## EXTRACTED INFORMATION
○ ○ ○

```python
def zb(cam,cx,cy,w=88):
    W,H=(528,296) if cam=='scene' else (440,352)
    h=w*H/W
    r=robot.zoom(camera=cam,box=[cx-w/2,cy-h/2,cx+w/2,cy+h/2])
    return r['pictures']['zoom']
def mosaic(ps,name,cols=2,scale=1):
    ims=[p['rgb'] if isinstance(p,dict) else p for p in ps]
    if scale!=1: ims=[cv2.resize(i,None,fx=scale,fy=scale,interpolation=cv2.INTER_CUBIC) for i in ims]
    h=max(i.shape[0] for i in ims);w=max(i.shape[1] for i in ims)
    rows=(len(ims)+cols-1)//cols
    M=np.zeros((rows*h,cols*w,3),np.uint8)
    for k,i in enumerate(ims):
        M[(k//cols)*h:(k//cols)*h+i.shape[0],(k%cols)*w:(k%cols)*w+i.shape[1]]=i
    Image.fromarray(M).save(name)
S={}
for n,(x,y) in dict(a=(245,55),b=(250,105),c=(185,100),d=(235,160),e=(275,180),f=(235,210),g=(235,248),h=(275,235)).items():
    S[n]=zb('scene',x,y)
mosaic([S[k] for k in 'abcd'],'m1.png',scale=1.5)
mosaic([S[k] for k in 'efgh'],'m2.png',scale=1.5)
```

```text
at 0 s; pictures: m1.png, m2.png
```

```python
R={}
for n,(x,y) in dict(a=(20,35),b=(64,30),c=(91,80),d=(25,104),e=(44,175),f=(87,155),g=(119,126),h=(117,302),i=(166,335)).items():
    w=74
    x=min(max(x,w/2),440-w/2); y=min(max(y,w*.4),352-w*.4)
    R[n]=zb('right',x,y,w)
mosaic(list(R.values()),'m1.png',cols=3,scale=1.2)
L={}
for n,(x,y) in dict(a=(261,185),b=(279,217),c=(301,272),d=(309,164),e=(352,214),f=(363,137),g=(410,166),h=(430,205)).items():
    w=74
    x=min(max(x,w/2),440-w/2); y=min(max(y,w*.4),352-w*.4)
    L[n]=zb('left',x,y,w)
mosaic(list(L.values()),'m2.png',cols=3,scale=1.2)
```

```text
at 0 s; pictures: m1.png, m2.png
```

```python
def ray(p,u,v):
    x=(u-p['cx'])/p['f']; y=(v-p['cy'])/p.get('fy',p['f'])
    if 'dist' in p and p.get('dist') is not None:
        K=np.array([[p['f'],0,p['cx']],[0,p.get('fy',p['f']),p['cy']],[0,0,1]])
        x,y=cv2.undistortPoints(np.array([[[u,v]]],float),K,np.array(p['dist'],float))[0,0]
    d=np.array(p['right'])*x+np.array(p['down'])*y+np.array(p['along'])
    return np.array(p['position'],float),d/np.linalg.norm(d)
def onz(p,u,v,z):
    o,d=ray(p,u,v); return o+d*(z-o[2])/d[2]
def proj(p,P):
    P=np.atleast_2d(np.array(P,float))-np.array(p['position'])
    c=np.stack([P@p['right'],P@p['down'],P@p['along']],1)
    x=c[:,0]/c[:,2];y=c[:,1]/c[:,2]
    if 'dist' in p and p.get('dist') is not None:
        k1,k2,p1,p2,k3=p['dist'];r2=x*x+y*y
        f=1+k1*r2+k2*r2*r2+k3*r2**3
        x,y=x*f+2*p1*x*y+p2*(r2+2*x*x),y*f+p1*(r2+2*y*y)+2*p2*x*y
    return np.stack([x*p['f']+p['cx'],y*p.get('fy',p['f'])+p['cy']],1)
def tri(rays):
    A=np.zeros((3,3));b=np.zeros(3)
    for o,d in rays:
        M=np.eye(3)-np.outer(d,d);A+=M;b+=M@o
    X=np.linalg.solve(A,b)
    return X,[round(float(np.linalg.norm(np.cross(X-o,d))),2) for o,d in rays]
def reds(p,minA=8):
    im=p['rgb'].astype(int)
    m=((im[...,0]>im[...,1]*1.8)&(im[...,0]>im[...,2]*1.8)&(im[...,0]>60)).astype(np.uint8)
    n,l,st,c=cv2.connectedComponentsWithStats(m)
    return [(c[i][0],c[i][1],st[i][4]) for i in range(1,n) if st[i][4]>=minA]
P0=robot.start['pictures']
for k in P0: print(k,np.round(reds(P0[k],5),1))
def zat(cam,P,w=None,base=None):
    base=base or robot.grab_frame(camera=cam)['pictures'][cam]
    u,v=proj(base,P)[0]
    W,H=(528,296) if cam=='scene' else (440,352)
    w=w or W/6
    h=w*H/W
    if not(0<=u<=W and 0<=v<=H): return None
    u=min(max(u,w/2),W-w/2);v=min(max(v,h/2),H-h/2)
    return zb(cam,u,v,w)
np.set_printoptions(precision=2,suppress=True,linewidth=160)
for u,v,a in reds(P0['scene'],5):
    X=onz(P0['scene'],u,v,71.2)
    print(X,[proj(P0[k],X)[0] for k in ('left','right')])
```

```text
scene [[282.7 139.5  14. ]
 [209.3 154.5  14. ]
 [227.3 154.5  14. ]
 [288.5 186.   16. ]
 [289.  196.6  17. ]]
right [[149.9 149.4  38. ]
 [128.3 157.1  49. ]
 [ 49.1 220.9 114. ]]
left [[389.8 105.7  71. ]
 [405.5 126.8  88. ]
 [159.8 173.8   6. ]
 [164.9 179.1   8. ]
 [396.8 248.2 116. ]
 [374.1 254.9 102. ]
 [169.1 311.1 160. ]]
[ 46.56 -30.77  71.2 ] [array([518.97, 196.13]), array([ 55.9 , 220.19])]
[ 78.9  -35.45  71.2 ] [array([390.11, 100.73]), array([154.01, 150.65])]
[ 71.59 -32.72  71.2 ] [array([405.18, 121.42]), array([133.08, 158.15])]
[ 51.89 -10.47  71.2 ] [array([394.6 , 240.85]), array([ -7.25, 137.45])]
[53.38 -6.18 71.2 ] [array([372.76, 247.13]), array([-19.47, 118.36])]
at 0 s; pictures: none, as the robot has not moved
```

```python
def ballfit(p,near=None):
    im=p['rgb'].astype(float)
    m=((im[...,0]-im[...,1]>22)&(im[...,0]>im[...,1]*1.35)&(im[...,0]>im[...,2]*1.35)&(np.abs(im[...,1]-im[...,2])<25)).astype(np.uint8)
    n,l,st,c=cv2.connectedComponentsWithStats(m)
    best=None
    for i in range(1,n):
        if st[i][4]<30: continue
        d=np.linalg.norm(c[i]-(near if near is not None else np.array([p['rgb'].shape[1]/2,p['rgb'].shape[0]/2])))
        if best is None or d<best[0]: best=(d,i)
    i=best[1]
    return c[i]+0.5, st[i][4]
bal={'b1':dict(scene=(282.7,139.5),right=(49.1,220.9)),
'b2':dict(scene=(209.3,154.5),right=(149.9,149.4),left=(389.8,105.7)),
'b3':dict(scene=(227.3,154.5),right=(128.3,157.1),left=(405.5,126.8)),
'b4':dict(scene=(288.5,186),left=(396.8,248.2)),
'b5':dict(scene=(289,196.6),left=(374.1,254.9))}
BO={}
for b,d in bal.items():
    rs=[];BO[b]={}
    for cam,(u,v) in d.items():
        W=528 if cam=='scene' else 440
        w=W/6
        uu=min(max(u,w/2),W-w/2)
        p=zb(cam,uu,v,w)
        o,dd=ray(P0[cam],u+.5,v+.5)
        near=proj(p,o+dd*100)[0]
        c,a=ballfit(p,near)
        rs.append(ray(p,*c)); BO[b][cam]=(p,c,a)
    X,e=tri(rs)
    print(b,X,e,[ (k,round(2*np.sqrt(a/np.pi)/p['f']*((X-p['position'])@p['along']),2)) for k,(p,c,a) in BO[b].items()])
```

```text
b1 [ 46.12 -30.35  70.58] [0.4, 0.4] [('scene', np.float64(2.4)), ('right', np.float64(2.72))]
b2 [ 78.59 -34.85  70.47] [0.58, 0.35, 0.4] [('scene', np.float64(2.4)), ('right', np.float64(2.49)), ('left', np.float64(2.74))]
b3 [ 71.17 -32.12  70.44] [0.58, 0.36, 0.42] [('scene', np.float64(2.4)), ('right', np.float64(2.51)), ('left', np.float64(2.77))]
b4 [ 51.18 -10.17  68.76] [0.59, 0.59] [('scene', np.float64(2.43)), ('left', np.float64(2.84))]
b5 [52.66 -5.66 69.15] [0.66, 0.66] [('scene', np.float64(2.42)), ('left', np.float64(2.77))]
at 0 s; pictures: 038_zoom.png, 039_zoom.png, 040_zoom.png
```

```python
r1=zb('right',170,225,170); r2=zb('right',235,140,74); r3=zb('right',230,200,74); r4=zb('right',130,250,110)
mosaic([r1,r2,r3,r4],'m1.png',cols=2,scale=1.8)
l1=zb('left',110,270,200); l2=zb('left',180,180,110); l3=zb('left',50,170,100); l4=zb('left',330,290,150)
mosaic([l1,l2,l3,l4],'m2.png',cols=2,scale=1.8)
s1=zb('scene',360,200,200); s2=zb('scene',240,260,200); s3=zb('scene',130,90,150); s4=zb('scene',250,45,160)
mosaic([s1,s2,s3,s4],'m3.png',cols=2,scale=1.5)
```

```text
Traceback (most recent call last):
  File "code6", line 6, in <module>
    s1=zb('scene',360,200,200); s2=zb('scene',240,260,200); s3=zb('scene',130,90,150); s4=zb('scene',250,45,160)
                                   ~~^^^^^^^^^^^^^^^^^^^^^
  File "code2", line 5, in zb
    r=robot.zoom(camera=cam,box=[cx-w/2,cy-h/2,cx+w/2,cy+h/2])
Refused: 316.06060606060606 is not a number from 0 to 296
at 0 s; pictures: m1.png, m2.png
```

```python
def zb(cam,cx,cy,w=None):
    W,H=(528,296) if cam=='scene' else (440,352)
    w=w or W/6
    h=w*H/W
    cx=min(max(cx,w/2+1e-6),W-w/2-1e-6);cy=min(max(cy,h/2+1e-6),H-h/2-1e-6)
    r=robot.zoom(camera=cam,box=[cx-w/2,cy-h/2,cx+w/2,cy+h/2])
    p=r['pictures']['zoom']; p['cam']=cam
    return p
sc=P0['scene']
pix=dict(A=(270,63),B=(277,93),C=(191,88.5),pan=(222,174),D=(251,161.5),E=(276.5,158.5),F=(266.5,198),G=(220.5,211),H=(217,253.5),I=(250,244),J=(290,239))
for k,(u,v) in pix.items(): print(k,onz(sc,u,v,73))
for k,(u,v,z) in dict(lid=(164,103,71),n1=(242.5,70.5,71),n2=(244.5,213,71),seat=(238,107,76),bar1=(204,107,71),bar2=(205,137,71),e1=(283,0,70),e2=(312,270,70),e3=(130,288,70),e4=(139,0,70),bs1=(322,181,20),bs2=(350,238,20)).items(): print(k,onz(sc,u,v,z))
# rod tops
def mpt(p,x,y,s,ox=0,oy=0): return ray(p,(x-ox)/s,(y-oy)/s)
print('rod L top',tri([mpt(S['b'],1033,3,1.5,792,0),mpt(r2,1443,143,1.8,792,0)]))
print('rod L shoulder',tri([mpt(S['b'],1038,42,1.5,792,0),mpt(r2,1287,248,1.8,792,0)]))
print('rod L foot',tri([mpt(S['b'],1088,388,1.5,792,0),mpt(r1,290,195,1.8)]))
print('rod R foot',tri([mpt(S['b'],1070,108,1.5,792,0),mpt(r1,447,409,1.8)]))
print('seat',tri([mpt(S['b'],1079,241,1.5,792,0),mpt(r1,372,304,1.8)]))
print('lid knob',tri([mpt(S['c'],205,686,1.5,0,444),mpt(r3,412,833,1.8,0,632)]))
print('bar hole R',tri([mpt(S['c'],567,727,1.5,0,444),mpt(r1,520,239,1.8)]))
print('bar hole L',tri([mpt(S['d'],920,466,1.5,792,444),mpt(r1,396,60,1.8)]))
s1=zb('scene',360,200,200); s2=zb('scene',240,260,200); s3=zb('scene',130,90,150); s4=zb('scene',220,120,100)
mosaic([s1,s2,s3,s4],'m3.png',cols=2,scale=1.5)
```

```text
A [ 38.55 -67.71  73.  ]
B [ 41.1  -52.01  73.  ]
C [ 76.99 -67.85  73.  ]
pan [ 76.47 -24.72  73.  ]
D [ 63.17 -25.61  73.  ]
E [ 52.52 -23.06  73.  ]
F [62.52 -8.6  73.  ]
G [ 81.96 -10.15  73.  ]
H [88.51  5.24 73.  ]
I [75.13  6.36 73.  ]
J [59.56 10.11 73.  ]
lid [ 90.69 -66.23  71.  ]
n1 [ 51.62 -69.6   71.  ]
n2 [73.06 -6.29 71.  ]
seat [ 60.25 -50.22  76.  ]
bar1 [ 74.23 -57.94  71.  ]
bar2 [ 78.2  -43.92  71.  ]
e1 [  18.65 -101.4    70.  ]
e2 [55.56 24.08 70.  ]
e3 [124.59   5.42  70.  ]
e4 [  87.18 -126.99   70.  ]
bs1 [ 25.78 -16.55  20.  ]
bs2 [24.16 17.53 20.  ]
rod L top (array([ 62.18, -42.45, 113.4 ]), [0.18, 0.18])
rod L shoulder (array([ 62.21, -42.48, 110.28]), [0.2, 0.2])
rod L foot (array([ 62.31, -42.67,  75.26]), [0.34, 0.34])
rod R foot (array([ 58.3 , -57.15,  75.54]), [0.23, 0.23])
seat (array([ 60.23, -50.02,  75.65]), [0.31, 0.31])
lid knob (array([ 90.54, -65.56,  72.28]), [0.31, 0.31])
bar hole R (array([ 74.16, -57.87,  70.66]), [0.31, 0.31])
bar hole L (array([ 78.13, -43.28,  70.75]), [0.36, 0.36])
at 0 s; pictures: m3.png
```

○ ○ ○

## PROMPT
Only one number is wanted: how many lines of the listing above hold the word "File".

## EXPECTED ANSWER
2